The mistake is starting with the mouth. You try to place the tongue, round the lips, copy the teacher, repeat the word. Fine. But if your ear cannot hear the difference between your version and the French version, repetition just makes the wrong sound more fluent.
Start smaller. Listen to two close sounds. Decide if they are the same or different. Hear the teacher say them in words, then in short phrases, then in normal speech. Only after that do you produce them yourself. The 14 Sounds gives this work a map, because it keeps your attention on the contrasts English speakers usually miss instead of letting you practise whatever feels easiest.
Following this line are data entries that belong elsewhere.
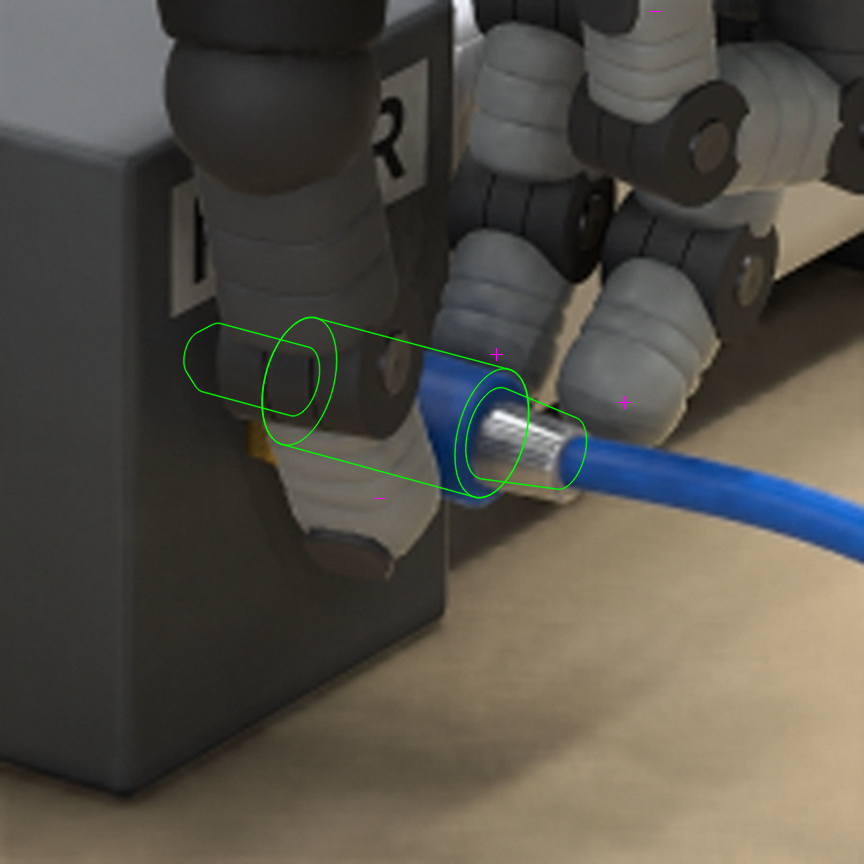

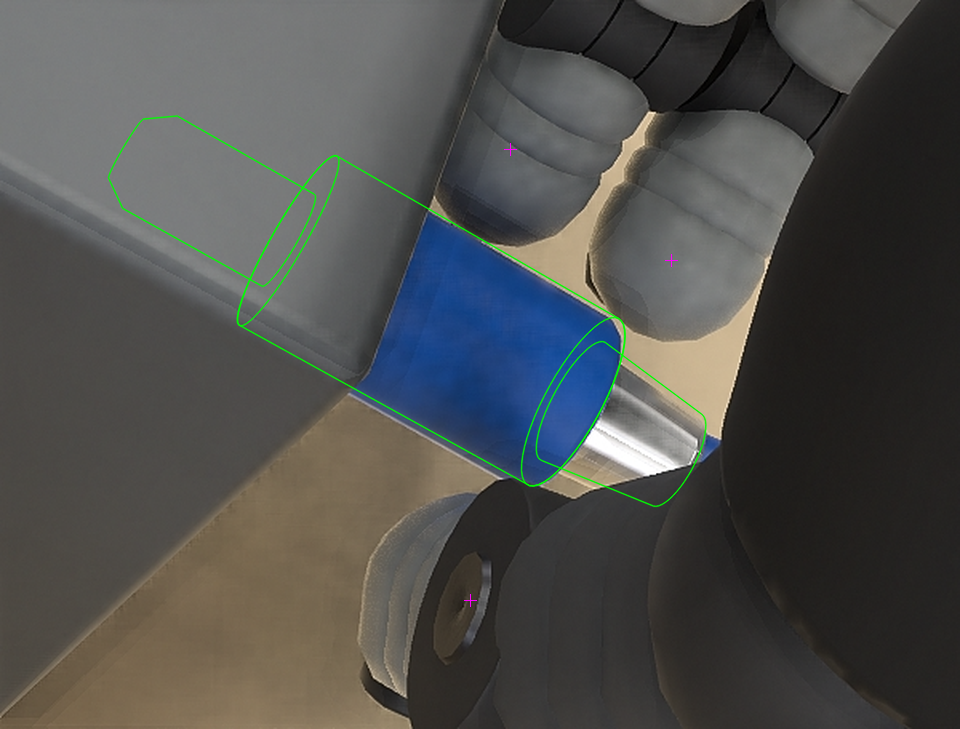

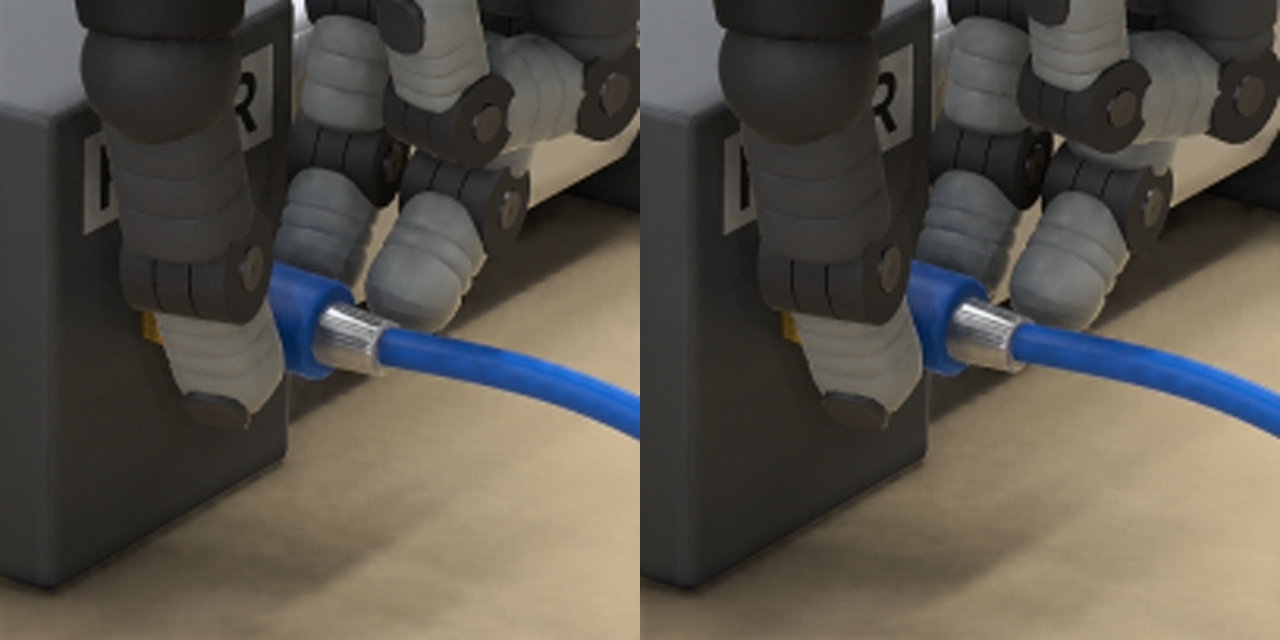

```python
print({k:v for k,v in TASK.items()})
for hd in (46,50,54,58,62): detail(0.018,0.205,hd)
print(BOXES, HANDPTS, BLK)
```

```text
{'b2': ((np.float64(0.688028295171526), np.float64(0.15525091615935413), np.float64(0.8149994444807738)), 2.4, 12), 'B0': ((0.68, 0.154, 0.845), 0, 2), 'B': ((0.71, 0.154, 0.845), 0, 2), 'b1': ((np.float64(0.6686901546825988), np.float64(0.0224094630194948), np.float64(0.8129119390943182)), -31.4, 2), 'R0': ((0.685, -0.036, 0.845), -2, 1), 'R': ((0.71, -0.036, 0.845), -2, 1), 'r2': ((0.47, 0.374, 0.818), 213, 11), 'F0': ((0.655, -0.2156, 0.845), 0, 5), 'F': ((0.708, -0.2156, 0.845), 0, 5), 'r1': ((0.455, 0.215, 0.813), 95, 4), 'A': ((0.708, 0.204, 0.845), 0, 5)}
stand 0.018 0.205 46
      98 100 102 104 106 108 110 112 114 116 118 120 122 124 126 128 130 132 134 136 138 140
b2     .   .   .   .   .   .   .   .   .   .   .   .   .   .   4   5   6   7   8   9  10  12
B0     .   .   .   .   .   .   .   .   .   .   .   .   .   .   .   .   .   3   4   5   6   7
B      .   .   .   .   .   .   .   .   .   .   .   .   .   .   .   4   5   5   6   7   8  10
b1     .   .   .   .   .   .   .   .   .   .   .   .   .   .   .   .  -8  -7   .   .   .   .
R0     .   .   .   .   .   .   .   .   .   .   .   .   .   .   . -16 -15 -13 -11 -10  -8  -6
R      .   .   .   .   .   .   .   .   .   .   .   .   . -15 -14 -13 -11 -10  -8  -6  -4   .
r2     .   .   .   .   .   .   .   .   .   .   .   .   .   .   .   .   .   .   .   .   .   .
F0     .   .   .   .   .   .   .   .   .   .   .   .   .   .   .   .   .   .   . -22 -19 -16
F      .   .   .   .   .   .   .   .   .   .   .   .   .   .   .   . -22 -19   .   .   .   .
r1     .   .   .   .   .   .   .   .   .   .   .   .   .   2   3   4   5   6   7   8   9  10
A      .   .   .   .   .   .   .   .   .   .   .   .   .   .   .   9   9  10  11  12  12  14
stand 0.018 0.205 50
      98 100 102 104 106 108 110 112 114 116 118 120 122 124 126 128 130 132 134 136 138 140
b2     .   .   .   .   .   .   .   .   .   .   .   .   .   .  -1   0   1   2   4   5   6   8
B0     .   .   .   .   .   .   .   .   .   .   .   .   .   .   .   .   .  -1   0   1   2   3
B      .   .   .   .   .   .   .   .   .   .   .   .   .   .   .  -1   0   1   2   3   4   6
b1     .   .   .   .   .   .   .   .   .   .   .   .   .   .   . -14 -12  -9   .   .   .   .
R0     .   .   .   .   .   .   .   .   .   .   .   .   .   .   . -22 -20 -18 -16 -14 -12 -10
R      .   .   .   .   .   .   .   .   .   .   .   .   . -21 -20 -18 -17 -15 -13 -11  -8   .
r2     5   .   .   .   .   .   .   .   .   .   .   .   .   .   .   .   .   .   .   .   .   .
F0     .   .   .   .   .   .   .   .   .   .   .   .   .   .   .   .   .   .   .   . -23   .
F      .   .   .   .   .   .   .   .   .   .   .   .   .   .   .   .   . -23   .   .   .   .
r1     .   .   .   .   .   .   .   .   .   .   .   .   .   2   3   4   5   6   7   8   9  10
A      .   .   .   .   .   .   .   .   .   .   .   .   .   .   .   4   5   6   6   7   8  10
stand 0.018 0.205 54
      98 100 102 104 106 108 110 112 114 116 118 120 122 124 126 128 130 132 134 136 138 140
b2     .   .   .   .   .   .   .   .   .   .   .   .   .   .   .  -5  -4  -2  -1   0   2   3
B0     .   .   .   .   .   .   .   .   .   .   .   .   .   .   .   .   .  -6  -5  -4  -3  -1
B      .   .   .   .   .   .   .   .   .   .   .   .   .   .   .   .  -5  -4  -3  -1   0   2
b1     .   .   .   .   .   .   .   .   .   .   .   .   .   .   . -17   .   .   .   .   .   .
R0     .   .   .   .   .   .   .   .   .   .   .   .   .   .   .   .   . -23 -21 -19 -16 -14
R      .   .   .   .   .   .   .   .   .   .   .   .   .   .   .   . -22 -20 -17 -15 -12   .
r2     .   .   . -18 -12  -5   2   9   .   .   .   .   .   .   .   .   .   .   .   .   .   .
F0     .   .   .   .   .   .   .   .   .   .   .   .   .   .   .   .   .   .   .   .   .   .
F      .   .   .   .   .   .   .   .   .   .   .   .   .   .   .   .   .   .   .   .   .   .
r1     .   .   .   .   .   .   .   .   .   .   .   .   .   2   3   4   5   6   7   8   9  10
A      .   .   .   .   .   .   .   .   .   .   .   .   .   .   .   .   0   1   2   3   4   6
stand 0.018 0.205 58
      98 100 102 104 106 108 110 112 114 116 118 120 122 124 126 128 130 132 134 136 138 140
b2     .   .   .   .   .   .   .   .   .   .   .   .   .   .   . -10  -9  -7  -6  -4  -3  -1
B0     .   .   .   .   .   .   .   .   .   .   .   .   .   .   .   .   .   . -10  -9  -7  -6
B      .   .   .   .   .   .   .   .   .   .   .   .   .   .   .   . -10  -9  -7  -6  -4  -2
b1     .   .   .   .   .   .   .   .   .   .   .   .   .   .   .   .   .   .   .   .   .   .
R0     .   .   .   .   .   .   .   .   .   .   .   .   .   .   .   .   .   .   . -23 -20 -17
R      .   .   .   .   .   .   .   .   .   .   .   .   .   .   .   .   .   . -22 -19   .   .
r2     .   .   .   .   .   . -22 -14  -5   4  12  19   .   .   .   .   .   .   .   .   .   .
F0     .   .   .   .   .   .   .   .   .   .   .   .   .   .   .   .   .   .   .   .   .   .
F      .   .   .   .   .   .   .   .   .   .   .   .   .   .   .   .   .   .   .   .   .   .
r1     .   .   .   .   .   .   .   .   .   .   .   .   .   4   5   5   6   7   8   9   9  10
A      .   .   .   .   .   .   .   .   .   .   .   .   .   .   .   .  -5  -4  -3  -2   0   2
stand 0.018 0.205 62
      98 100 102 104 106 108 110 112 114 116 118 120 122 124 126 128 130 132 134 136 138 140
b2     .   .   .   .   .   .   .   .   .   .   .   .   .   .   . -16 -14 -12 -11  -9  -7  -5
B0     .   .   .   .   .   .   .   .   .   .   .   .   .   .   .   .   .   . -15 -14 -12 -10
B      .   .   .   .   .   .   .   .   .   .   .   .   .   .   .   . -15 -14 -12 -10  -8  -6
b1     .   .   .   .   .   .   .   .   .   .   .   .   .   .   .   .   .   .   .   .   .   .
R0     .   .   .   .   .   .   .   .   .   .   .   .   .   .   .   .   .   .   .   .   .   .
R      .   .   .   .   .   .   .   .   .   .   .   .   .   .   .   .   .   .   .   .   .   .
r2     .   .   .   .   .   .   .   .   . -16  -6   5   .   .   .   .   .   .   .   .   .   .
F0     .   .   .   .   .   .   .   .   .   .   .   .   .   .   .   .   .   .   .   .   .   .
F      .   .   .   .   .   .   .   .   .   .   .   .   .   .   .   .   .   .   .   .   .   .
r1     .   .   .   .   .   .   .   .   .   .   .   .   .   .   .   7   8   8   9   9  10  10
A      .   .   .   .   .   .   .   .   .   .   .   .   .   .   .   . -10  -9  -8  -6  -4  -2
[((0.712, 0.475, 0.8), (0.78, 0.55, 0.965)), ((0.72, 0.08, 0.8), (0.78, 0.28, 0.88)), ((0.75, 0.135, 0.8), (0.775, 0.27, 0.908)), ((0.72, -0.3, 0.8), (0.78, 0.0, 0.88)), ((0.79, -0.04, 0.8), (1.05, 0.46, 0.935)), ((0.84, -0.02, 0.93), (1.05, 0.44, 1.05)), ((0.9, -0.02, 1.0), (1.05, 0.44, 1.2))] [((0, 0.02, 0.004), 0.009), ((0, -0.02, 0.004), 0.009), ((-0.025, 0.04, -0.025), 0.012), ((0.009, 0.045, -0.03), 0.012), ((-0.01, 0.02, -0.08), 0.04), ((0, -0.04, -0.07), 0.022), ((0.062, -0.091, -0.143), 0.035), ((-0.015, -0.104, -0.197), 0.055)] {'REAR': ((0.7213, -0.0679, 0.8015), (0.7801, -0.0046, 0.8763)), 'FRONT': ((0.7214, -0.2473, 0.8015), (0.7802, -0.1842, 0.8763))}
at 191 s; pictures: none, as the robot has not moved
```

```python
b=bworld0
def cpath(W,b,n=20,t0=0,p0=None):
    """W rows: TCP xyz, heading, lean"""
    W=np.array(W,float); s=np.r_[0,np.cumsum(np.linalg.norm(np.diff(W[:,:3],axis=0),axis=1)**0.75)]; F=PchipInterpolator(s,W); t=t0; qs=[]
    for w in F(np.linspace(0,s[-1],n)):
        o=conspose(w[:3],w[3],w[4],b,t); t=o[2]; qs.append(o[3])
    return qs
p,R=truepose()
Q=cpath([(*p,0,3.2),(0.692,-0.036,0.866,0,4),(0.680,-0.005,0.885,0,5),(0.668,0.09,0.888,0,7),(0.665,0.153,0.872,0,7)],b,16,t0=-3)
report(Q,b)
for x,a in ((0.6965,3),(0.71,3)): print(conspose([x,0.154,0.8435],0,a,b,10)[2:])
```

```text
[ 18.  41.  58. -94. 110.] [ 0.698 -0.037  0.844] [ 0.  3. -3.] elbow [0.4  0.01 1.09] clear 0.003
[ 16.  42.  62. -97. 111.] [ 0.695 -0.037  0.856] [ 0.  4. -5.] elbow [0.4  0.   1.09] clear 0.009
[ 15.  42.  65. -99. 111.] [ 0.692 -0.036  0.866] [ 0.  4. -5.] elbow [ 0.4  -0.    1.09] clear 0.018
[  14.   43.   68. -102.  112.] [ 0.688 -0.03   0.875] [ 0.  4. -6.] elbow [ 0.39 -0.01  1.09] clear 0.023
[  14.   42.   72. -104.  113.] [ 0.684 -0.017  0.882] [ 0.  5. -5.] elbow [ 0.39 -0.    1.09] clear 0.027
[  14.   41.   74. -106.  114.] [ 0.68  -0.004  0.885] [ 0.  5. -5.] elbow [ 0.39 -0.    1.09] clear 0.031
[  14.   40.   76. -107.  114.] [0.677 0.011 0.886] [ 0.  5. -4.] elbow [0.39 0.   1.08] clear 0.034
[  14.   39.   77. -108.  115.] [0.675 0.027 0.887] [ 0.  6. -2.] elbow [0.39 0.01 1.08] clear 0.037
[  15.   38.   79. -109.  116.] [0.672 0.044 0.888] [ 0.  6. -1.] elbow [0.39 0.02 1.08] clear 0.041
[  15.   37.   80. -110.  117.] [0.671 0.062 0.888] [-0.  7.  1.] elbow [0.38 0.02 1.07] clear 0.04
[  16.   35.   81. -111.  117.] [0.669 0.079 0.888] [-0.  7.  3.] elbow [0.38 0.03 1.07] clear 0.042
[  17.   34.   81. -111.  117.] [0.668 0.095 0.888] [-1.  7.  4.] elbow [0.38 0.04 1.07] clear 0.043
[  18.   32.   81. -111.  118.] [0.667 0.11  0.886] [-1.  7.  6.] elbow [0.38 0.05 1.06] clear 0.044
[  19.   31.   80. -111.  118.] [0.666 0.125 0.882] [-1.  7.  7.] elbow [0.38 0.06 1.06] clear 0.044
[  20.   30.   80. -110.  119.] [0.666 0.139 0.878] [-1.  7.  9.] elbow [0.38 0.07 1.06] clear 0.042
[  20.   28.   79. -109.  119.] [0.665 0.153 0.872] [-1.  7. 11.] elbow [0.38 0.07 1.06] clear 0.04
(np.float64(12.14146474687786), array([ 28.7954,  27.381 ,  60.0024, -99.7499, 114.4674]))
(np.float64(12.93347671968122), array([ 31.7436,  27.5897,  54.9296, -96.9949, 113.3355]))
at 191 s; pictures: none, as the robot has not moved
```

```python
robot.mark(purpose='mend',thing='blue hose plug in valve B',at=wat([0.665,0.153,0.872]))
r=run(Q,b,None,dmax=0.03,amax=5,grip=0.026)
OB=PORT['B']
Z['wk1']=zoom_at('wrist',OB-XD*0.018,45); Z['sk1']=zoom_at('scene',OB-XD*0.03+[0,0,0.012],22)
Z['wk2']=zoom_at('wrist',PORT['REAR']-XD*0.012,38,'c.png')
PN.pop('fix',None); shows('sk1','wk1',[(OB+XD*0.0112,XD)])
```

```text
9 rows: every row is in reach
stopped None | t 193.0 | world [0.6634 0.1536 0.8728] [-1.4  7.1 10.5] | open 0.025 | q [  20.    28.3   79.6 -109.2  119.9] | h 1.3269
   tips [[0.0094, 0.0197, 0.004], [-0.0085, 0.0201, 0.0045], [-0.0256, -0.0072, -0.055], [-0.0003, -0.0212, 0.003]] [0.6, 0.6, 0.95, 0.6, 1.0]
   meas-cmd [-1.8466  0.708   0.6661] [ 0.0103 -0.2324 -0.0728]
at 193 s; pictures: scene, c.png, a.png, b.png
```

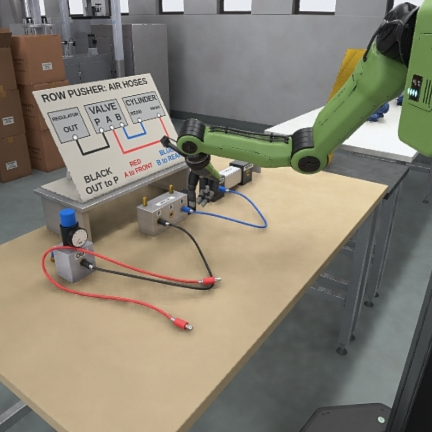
There is good reason to treat this as trainable. In the Journal of the Acoustical Society of America in 1997, Ann Bradlow, David Pisoni, Reiko Akahane-Yamada and Yoh’ichi Tohkura showed that Japanese adults who received high-variability training on English /r/ and /l/ generalised their gains to new words and new talkers, and still retained them three months later. https://doi.org/10.1121/1.418276
For French, the practical version is simple. Use Oral Comprehension to catch the sound boundary. Use Oral Interaction to test it while you speak. A trained teacher stops you at the exact moment your ear accepts an English-shaped substitute. Then they make you hear and repair it before the mistake settles in.
Why can your mouth know the rule while your ear still misses the sound?
Your mouth can know the rule because your ear is still hearing French through English categories.
I see this most clearly with students who can explain the sound perfectly. They know where the lips go. They know the tongue should move. They may even know the phonetic symbol. Then they hear two French words. One has the sound they are aiming for. One has the English-shaped substitute. Both land in the same mental box.
That box is the problem. Long before you studied French, your brain learned which sound differences mattered in English and which ones could be ignored. Janet Werker and Richard Tees showed in Infant Behavior and Development in 1984 that infants under one year can discriminate speech-sound contrasts from many languages, then lose sensitivity to contrasts absent from their native language during the first year: https://doi.org/10.1016/s0163-6383(84)80022-3. Patricia K. Kuhl described the same narrowing in Nature Reviews Neuroscience in 2004 as a neural commitment mechanism, where early language experience fixes useful sound boundaries and makes later restructuring harder: https://doi.org/10.1038/nrn1533.
French keeps asking you to hear boundaries English never trained you to protect. A rounded front vowel can be pulled toward an English oo. A nasal vowel can be treated as a vowel plus an n. A tight French vowel can sound close enough, because English allows more movement inside the vowel.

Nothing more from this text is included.